Ahora bien, el Yoga es para la vida. Es un aprendizaje para una vida más plena, y no al revés. No vivimos para el Yoga pues éste es un medio y no un fin, un laboratorio de experiencias (controladas) para adquirir cualidades necesarias ante algo más grande que nosotros que le llamamos realidad. En otras palabras, el Yoga puede ser un medio hábil o convertirse en un refugio ante la realidad.
La vida requiere regulación porque pasamos del día a la noche, del verano al invierno, del trabajo al descanso o de una actividad a otra. Si, en ese tránsito, no hay una preparación o una adaptación, corremos el riesgo de fracasar en nuestro intento. Si nos vamos a dormir sin sueño es posible que nos desesperemos dando vueltas en la cama. Si nos levantamos de un salto cuando suena el despertador y corremos al baño puede que tropecemos o caigamos, o si, nos comemos todo el plato de comida ya sin hambre, tendremos una digestión pesada.
En realidad, lo sabemos todos, lo básico de la vida se ha de regular pero después la presión social, la rigidez interna termina por aguar nuestra capacidad de regulación.
Parece ser que hay una lucha entre la mente y el cuerpo, y a otro nivel, entre lo cultural y lo natural. A todas luces parece que el segundo, lo que está en la base de nuestra naturaleza va a salir perdiendo en este litigio. Tomamos café con leche y cruasán por las mañanas no porque nos sienta bien sino porque es cultura, es decir, porque refuerza un estatus, un estilo de vida. ¿El fumador escucha las “quejas” de sus pulmones ante el tabaco? Por supuesto que no porque el glamour de darle una calada al pitillo lo hemos visto en innumerables películas. Porque el placer oral no tiene fondo y, todo hay que decirlo, la adicción a la nicotina es muy fuerte. Hacemos el amor muchas veces no porque nos sustente el deseo sino porque “ya toca”, porque hay que mantener una imagen de persona liberada, o simplemente por aburrimiento.
Estamos programados para dominar, para subyugar o forzar el curso natural del río para conseguir nuestros objetivos. Pero esa falta de escucha (y respeto) se vuelve en contra nuestra desconectándonos de nuestro cuerpo, de su vigor y de lo más instintivo. Cuando tenemos síntomas (una fiebre, una diarrea, una jaqueca) no nos preguntamos qué nos quiere decir el cuerpo (descanso, ayuno o soledad, por ejemplo), muchas veces lo resolvemos con una pastilla.

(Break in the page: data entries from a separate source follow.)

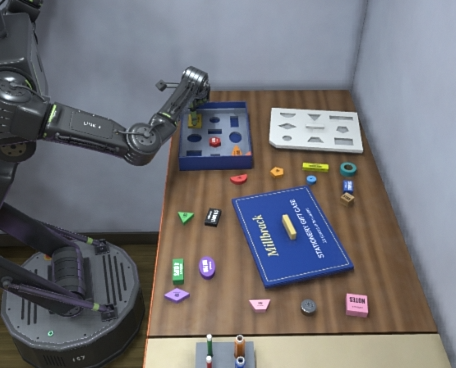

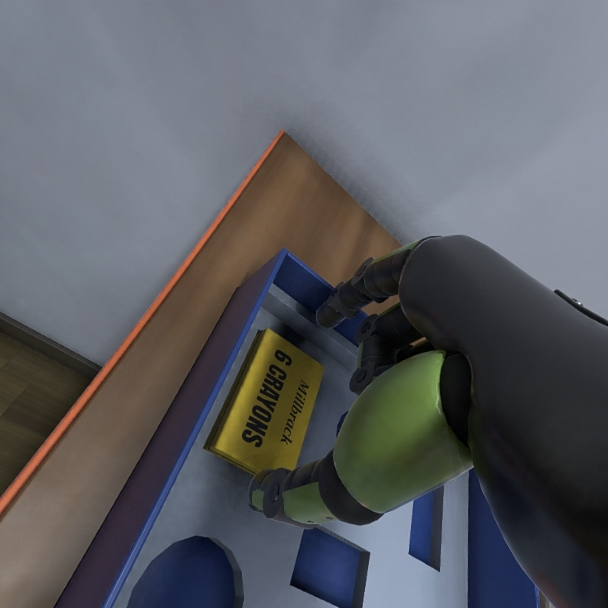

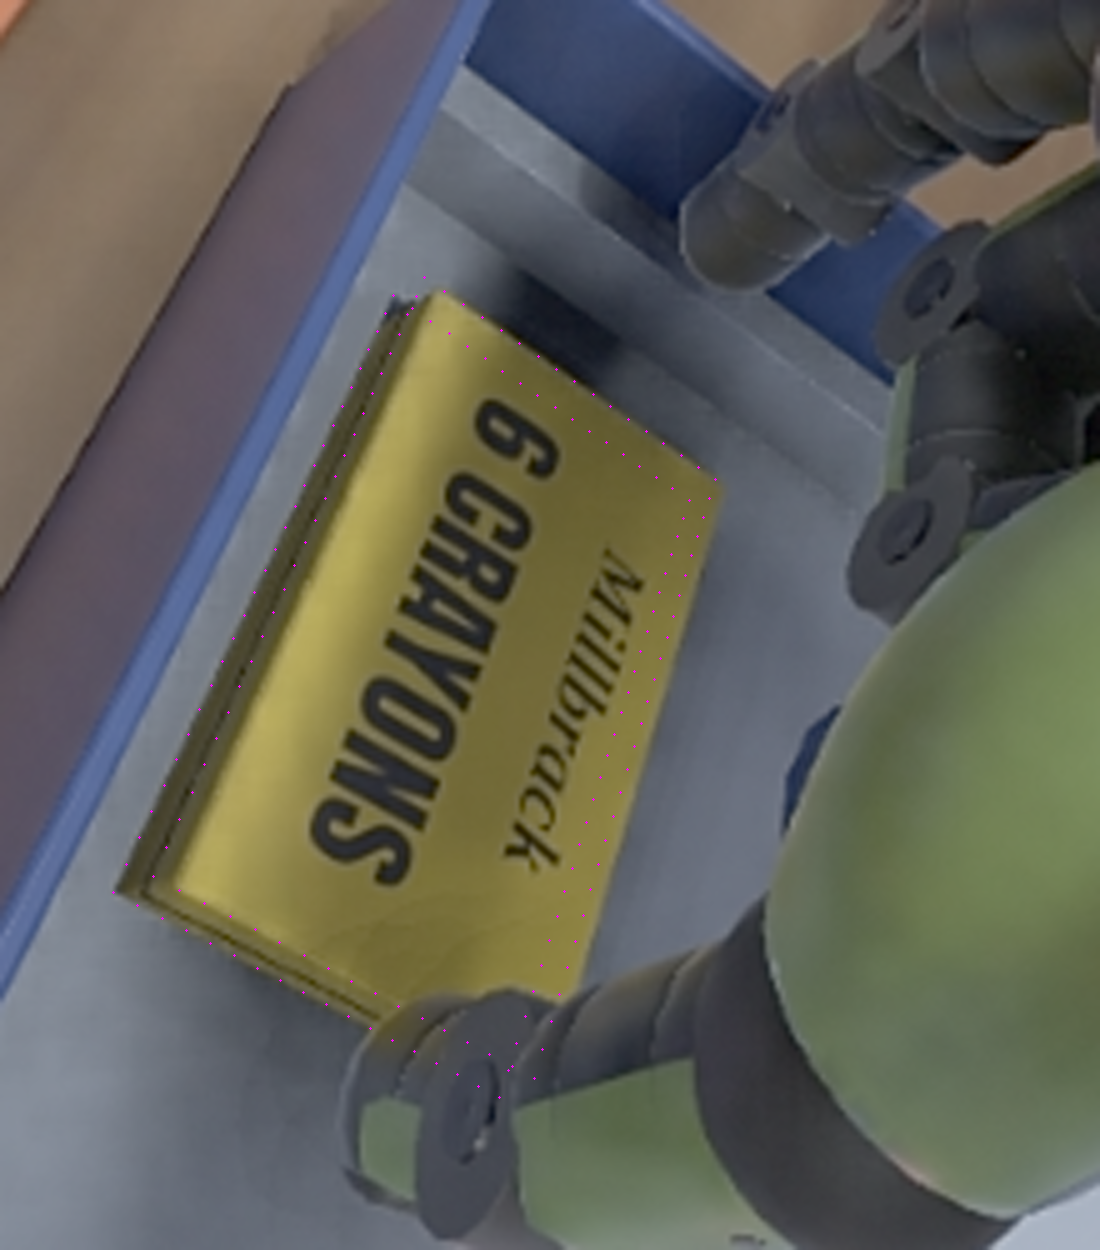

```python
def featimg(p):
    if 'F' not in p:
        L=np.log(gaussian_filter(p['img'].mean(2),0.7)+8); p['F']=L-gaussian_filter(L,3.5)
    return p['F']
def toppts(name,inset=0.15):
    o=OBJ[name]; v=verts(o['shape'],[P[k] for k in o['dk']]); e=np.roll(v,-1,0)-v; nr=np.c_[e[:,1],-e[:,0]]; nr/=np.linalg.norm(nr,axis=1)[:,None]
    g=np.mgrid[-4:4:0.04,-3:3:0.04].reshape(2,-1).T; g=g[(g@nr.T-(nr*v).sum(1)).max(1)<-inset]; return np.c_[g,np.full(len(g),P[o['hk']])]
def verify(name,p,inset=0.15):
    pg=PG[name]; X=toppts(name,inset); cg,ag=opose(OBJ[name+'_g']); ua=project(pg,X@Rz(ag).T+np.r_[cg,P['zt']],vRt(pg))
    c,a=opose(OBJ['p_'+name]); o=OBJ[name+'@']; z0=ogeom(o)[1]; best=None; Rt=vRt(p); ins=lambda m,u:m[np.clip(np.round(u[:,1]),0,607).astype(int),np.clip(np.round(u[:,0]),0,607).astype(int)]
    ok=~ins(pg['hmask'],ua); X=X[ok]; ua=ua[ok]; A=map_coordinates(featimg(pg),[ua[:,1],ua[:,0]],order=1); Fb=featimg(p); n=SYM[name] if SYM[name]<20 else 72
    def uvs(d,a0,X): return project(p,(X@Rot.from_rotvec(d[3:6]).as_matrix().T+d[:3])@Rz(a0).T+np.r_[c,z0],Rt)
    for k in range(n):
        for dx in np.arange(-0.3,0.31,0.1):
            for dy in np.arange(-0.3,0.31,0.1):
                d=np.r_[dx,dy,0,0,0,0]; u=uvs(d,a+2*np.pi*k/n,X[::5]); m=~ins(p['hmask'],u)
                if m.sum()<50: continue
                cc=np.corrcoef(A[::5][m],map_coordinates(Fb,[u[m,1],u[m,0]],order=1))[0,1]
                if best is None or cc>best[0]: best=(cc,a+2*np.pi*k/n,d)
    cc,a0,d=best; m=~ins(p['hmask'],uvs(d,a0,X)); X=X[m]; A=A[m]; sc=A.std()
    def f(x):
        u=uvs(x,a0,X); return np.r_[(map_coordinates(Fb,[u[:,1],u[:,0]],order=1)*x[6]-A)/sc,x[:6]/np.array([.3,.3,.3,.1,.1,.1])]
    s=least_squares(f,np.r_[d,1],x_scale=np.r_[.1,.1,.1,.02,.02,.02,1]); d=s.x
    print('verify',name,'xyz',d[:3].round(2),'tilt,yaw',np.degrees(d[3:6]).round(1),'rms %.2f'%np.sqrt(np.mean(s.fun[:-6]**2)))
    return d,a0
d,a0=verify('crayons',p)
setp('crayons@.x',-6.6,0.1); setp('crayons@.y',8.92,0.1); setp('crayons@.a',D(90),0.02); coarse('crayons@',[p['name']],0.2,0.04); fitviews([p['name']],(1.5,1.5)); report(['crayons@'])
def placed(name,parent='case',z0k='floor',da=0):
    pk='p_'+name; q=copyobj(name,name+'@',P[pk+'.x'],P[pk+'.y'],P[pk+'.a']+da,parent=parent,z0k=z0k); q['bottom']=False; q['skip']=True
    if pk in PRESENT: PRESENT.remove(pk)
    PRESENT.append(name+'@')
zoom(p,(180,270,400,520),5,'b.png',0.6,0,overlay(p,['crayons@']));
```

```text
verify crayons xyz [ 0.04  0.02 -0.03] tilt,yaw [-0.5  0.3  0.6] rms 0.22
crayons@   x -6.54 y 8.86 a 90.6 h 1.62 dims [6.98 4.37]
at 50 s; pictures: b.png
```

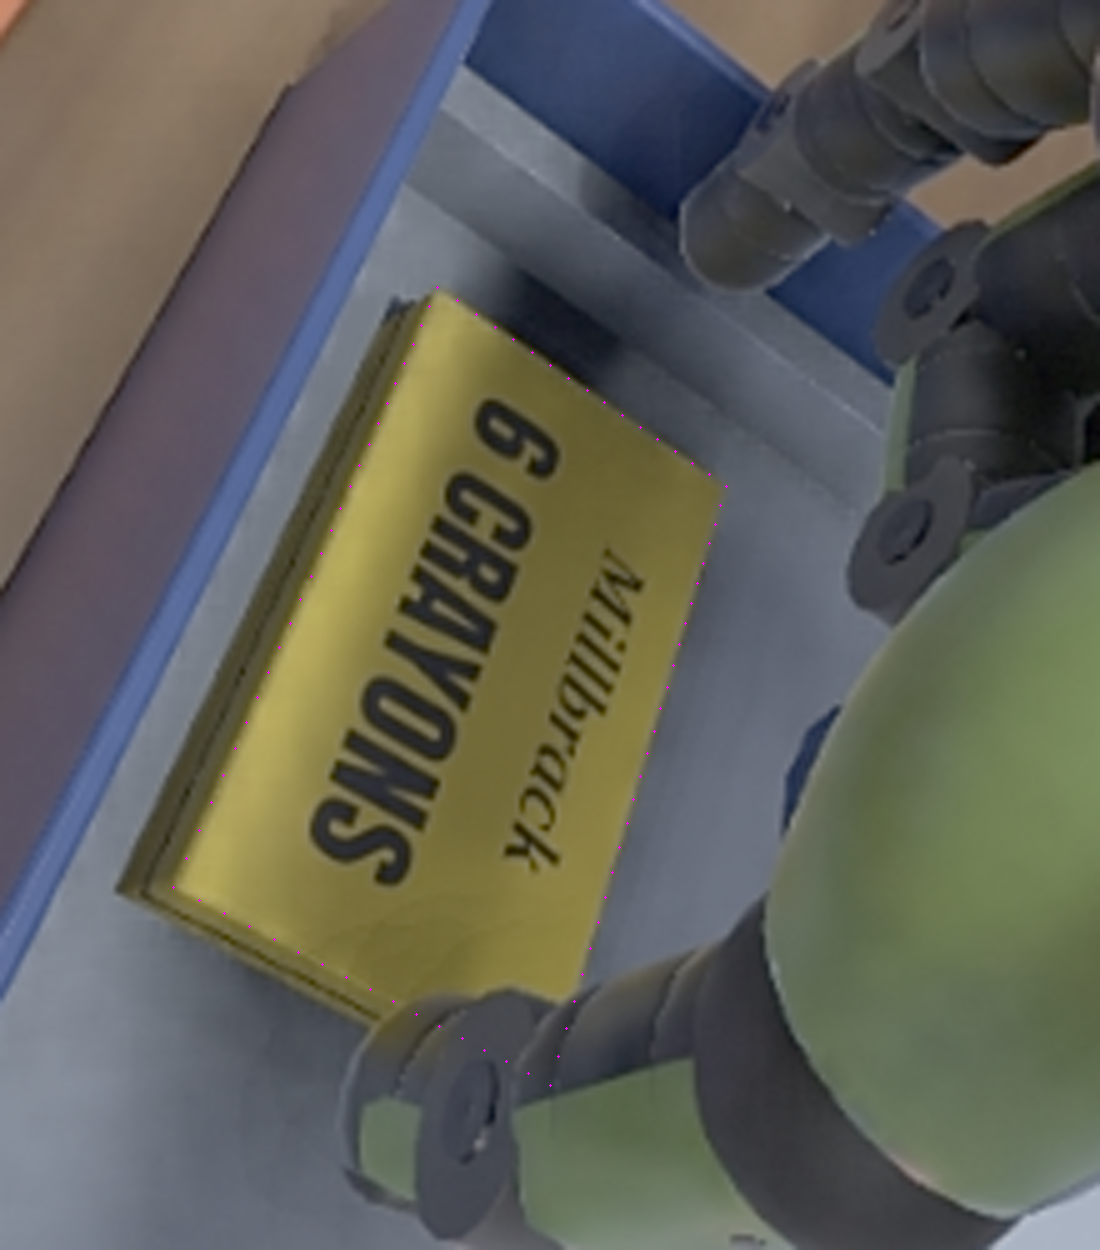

No nos damos cuenta que la vida es sagrada, y que esta vida sostiene nuestro cuerpo. No queremos escuchar a la ciencia que nos alumbra acerca de la complejidad de nuestros sistemas orgánicos y de la regeneración continua en la que, momento a momento, está sumido nuestro cuerpo. Nos es fácil cosificar el cuerpo y tratarlo como “objeto”, imponerle hábitos en vez de aprender de su sabiduría.
La vida es alternancia y polarizarnos en el hacer (o en el no hacer) genera un desequilibrio. Cuando perdemos el apetito es posible que sea por algo, que necesitemos llevar la energía a procesos de regulación y no tanto en la digestión. Por supuesto que siempre hemos de consultar con nuestro equipo médido pero no de espaldas a nuestra naturaleza. El arte de regularse en la vida no es fácil porque primero hay que darse cuenta de la propia necesidad, pero después tenemos que tener la maestría del torero para capear los imponderables de nuestra vida social que, en definitiva, también es importante porque somos seres sociales. El equilibrio de la balanza a veces depende de unos gramos en un platillo o en otro pero hete aquí que vivir es un arte.